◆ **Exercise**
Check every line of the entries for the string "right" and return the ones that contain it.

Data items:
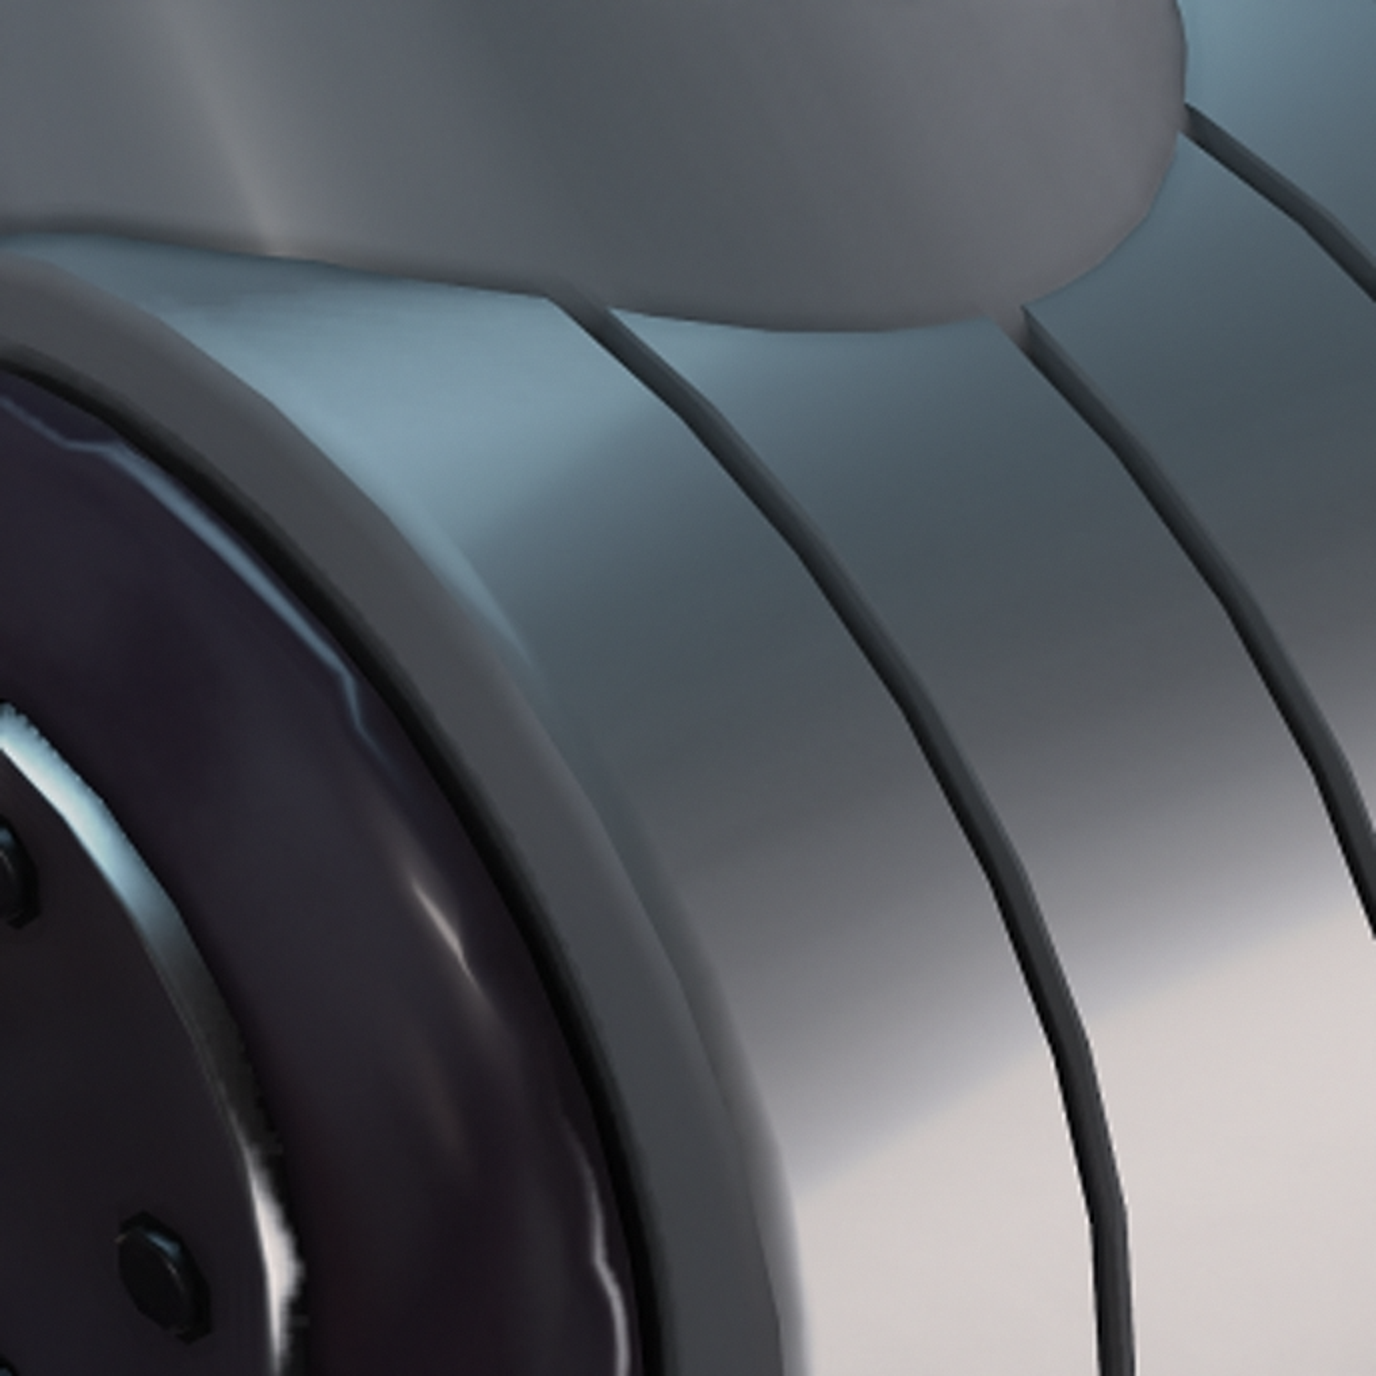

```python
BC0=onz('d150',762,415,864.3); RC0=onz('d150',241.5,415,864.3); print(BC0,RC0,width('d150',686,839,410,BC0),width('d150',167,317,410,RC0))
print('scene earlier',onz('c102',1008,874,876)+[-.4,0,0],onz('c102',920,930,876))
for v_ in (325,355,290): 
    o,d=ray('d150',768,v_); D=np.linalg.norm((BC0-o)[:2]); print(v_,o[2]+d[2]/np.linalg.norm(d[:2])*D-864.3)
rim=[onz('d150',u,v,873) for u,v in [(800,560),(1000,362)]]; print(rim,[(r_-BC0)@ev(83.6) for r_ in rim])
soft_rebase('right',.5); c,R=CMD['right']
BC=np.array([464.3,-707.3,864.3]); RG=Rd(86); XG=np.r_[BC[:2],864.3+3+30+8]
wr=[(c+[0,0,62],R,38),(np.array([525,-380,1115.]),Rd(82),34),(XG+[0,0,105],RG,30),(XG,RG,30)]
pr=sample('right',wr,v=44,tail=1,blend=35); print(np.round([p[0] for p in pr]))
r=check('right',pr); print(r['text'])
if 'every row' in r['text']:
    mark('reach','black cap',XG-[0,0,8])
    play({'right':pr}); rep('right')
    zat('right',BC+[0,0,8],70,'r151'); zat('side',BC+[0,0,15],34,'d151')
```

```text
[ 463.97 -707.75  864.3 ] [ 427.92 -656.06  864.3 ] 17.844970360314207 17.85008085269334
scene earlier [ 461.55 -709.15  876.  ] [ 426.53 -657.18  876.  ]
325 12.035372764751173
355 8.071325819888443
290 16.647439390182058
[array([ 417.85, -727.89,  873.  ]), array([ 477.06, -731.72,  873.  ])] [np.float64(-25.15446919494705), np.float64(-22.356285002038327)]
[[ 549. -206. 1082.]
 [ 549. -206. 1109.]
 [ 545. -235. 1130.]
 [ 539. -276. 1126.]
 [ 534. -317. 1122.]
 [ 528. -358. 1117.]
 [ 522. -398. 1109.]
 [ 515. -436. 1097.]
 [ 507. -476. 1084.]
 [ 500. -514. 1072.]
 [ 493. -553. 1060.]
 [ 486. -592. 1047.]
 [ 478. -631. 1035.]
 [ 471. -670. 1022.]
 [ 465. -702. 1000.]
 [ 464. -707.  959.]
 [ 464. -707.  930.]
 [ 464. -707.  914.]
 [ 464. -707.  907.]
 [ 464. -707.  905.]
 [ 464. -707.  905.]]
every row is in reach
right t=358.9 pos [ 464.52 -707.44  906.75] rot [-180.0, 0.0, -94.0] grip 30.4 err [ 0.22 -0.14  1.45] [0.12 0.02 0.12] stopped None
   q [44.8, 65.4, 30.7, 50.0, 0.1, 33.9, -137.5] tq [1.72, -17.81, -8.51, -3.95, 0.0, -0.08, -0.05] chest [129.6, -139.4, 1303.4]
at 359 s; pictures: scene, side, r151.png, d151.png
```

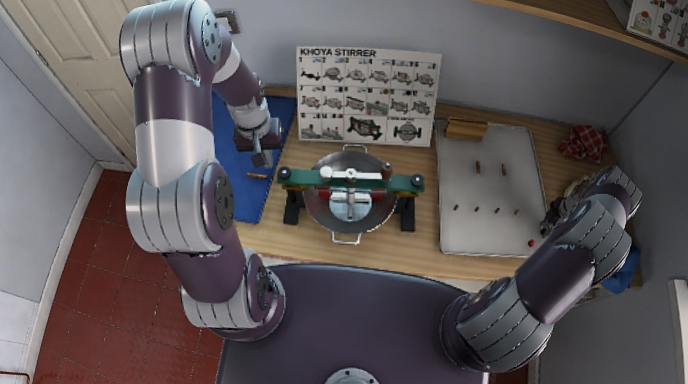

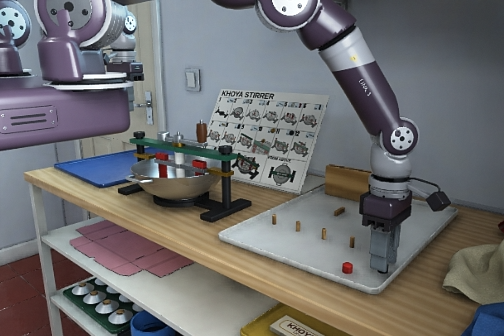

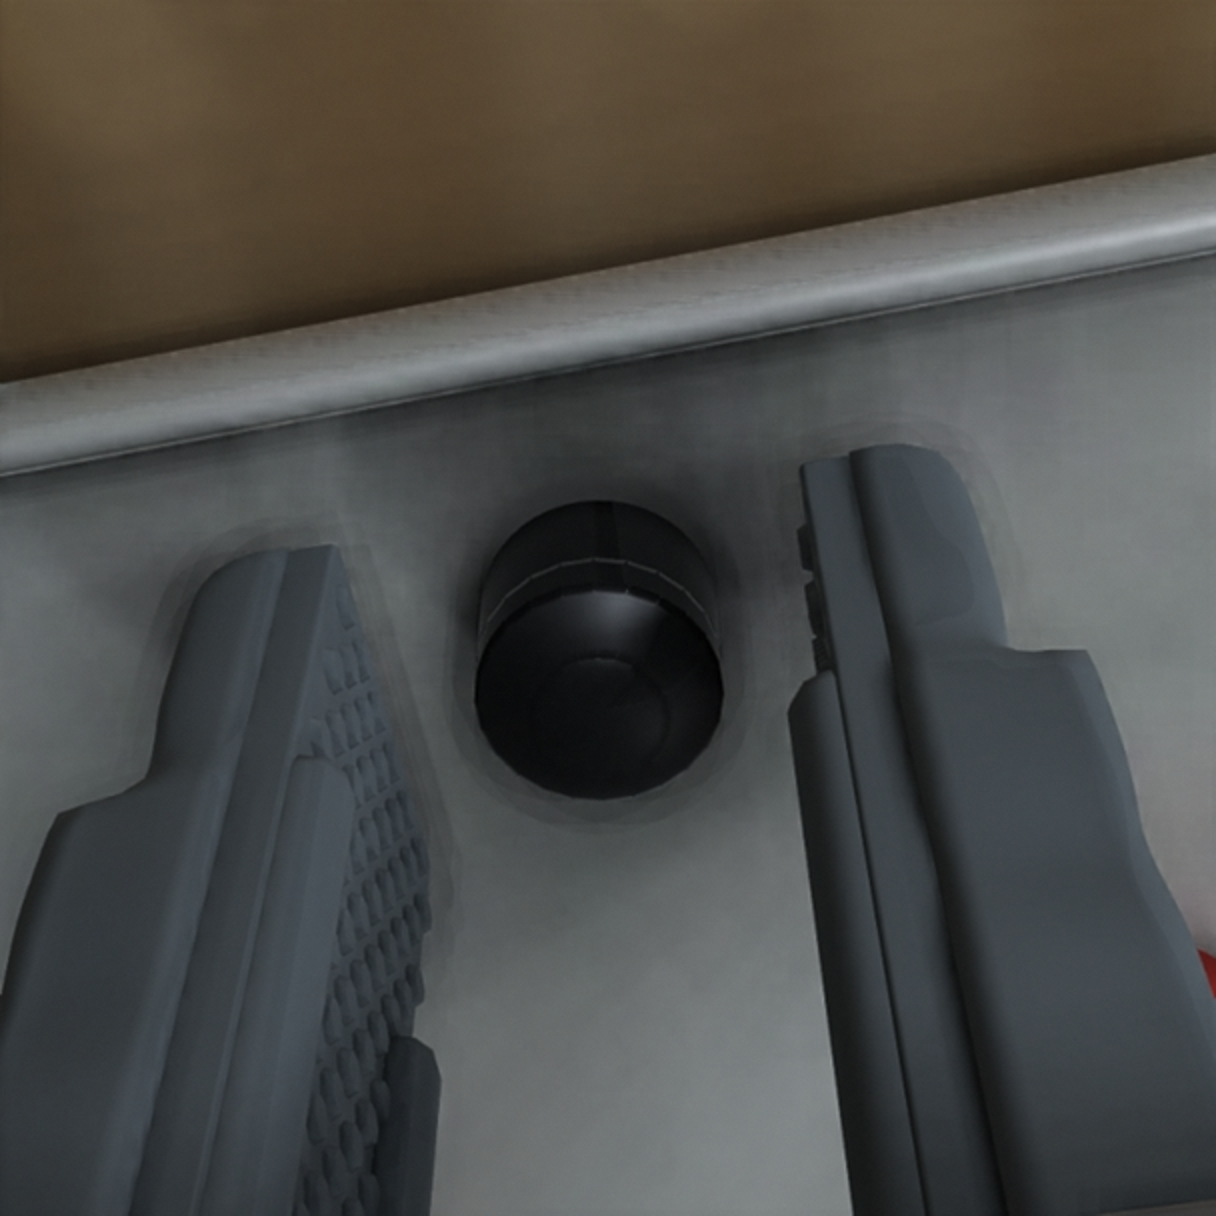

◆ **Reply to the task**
soft_rebase('right',.5); c,R=CMD['right']
pr=sample('right',wr,v=44,tail=1,blend=35); print(np.round([p[0] for p in pr]))
r=check('right',pr); print(r['text'])
    play({'right':pr}); rep('right')
    zat('right',BC+[0,0,8],70,'r151'); zat('side',BC+[0,0,15],34,'d151')
right t=358.9 pos [ 464.52 -707.44  906.75] rot [-180.0, 0.0, -94.0] grip 30.4 err [ 0.22 -0.14  1.45] [0.12 0.02 0.12] stopped None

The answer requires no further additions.